Maritime academic appeals for changed thinking about ports

South Africa is on the right path towards improving its ports but a change in thinking is required to reimagine future development of the country’s ocean hubs as integrated ecosystems, maritime academic Professor Peter de Langen has said.

Speaking on the second day of the inaugural National Transport Conference at Gallagher Estate in Midrand, the owner of Ports and Logistics Advisory in Malaga, Spain, said ports such as Tanger Med in Morocco and Rotterdam in the Netherlands had shown how ports could flourish through private-sector investment if made attractive for this purpose, but on a larger scale.

Although not mentioning the World Bank’s Container Port Performance Index, which routinely rates South African ports as the worst in the world by volume, De Langen said ports shouldn’t be lauded or lamented according to how much cargo was moved or not.

“Too often the focus is on volume,” he said.

“Ports don’t have huge influence on the amounts of volume they handle, as these are often influenced by the larger economic environment.”

Instead of having a reactive approach towards pushing volume, port planning, development and digital services should be blended in such a way that it makes a business case for investors.

Mentioning food processing, warehousing and other sub-sectors as functioning elements within larger port systems, De Langen said ports should be individually assessed according to what was required to boost their integrated ecosystem potential.

At the port of Rotterdam, for example, about two billion euros in private-sector funding flows into the port on an annual basis through enabling investment.

However, integrated ecosystem thinking was easier said than done, said De Langen.

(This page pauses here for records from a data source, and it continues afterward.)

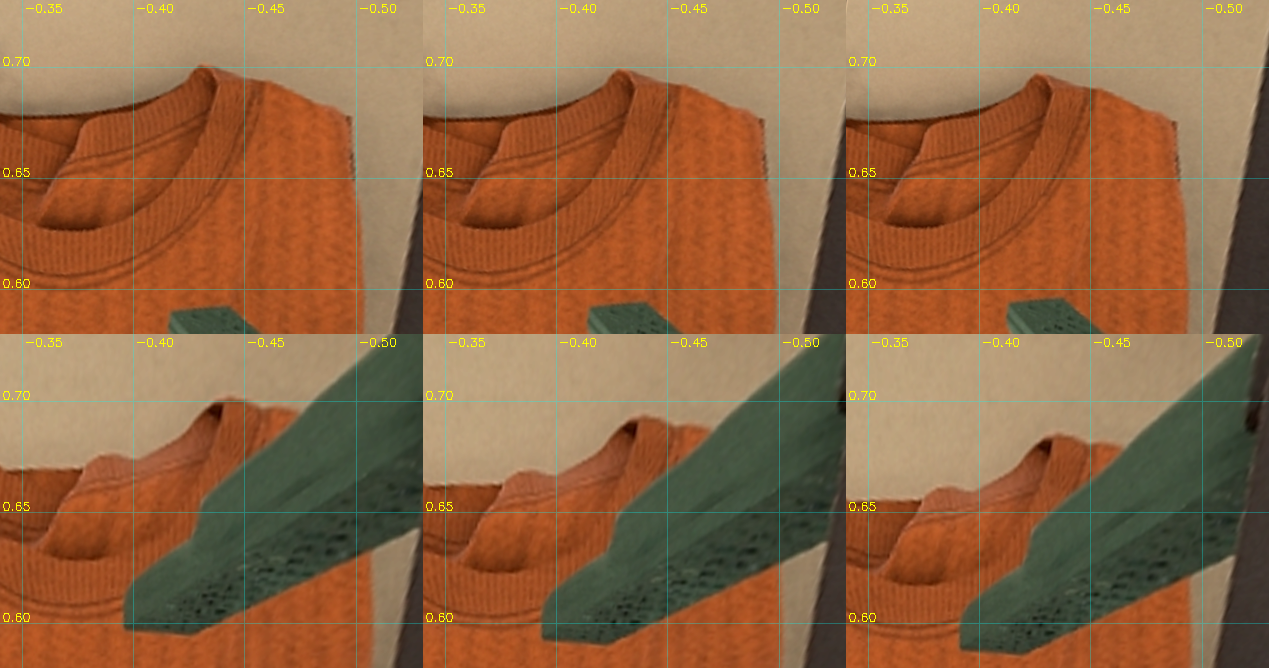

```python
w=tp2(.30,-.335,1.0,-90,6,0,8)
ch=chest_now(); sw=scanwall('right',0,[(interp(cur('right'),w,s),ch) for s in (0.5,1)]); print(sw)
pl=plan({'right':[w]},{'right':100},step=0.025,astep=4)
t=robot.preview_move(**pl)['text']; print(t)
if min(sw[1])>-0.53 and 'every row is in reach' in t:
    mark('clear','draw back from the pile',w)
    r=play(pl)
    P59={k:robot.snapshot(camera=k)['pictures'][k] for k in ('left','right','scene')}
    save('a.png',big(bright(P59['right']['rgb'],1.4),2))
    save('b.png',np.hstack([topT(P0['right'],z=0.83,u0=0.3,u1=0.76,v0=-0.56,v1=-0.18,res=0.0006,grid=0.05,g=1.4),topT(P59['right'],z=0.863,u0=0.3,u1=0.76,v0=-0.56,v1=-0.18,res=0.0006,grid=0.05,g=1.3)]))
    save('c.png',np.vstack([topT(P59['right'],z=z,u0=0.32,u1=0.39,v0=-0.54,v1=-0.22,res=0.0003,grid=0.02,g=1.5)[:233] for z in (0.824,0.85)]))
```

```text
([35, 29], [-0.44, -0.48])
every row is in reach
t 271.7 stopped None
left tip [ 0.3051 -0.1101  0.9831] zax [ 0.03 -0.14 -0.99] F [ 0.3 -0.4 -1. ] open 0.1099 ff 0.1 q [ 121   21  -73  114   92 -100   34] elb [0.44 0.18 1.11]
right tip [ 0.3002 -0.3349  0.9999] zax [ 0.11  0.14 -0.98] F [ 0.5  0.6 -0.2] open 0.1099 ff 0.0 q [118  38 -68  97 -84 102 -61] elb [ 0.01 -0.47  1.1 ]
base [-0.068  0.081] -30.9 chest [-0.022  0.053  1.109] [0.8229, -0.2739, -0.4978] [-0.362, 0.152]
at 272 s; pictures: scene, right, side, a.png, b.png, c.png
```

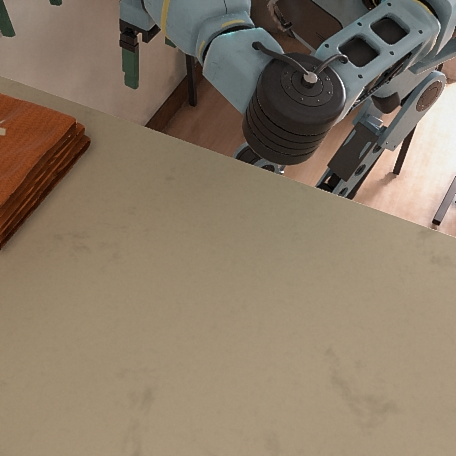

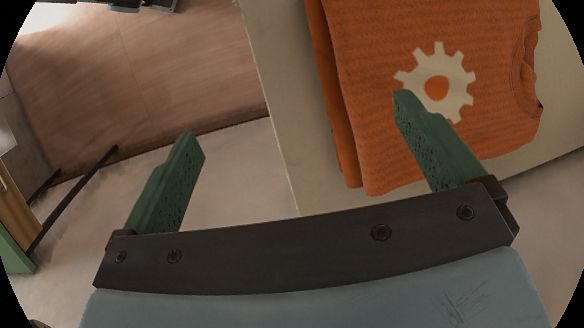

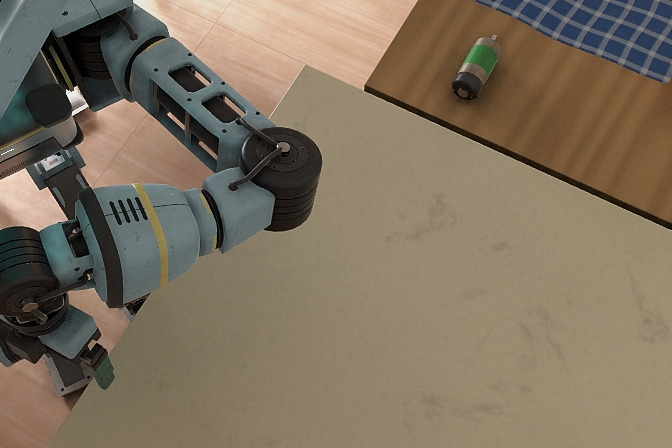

More often than not there wasn’t an immediate business case to be made for individual investments because it was not seen against the larger backdrop of the port system as a whole.

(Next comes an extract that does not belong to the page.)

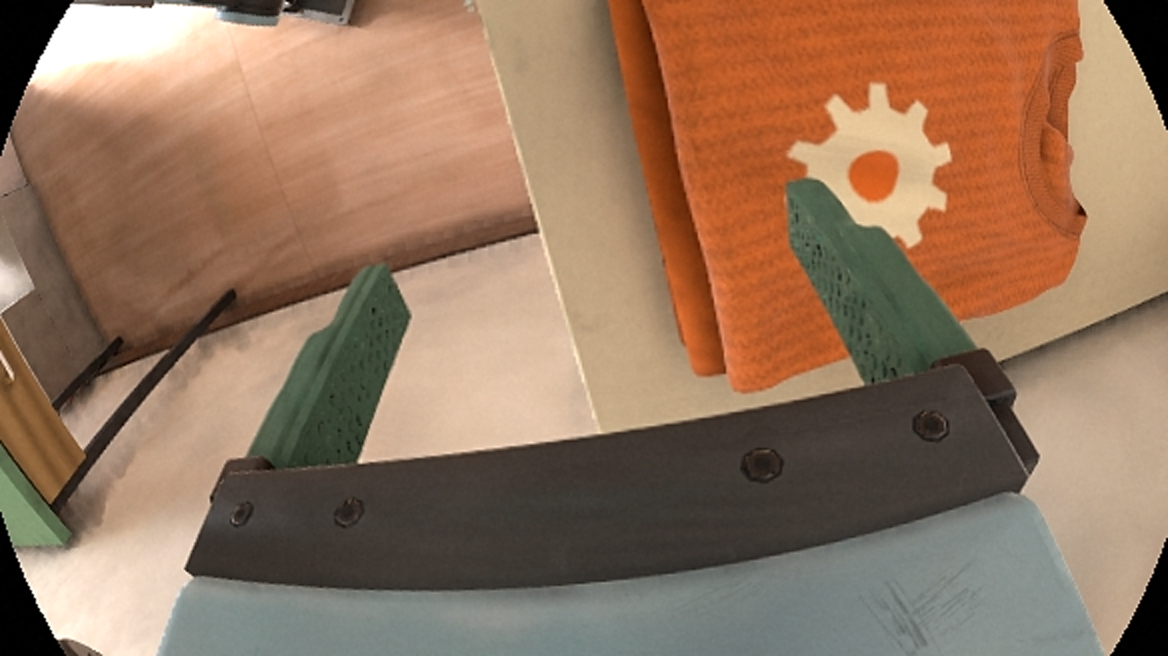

Because initial thinking was often absorbed by immediate return-on-investment concerns, the eventual benefits of investments were overlooked.

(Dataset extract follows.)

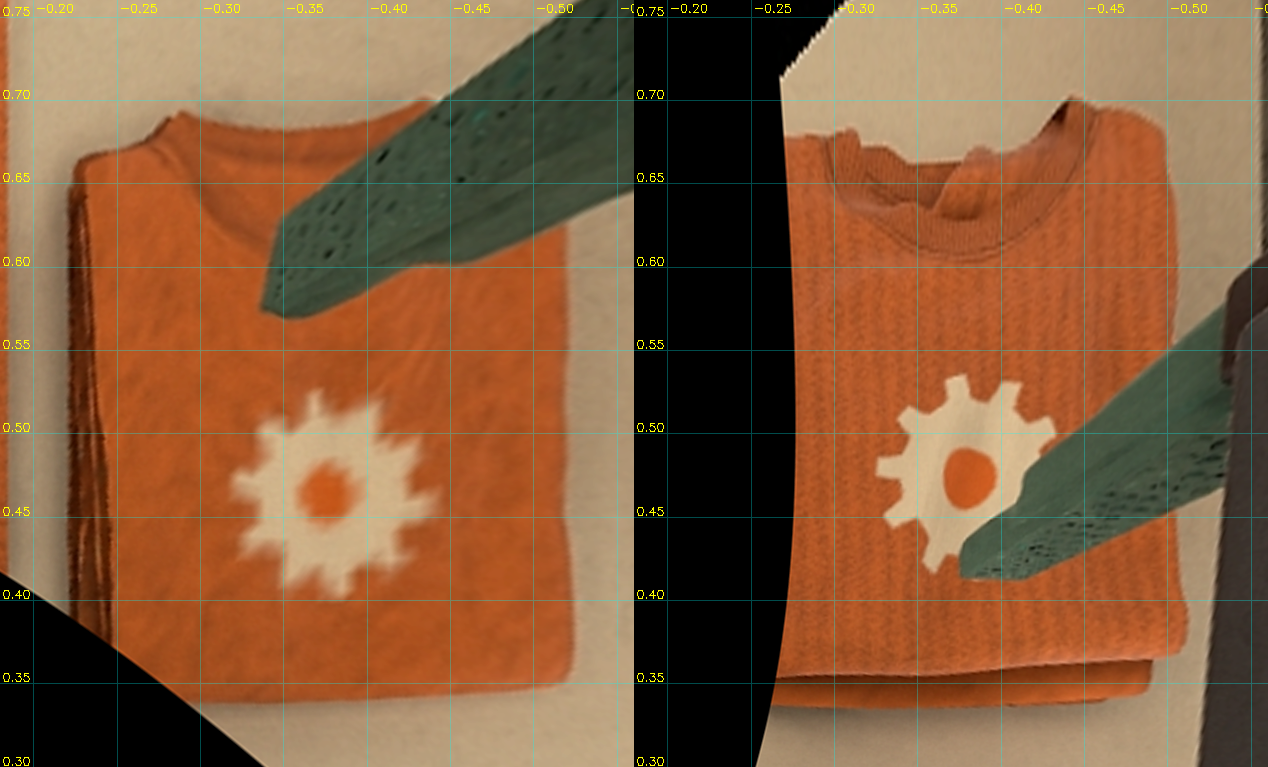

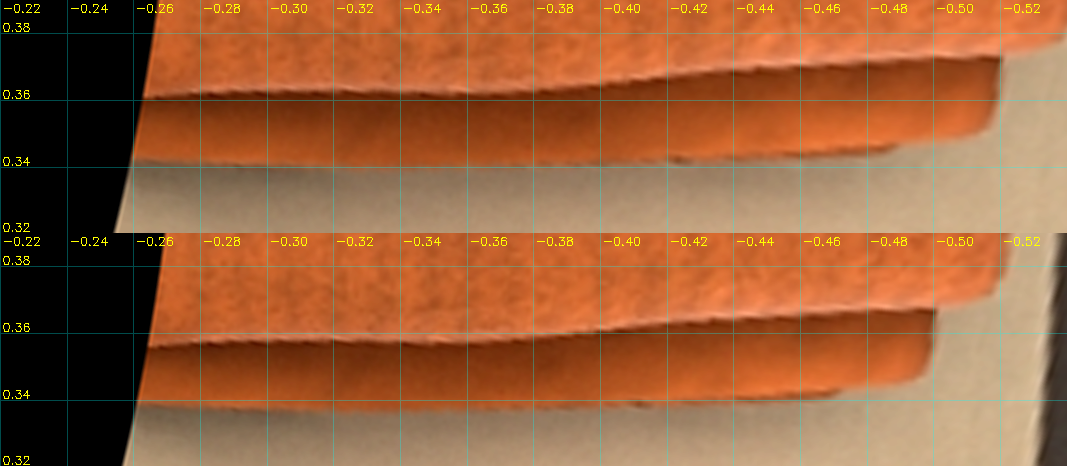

By way of example he mentioned shore power, a significant developmental issue along the Dutch coast where net-zero port developments top the local maritime investment space.

“On its own there isn’t a business case to be made for shore power, but investment is possible if the larger benefits of shore power are properly marketed at potential investors.”

He said Tanger Med had shown what was possible if port development was raised to a higher, futuristic level, almost treating ports as self-sustaining cities.

De Langen provided several points for how the objectives of larger thinking around ports could possibly be realised through policy formation.

These include developing a fact-based understanding of how ports create value for society; identifying ports of national interest, as well as strategic freight corridors; setting clear, measurable long-term policy objectives for ports that align with stakeholders’ objectives; using the value of attracted investments as key performance indicators; and benchmarking investment levels as a percentage of investment in port systems as a whole, as a peer-group marketing tool.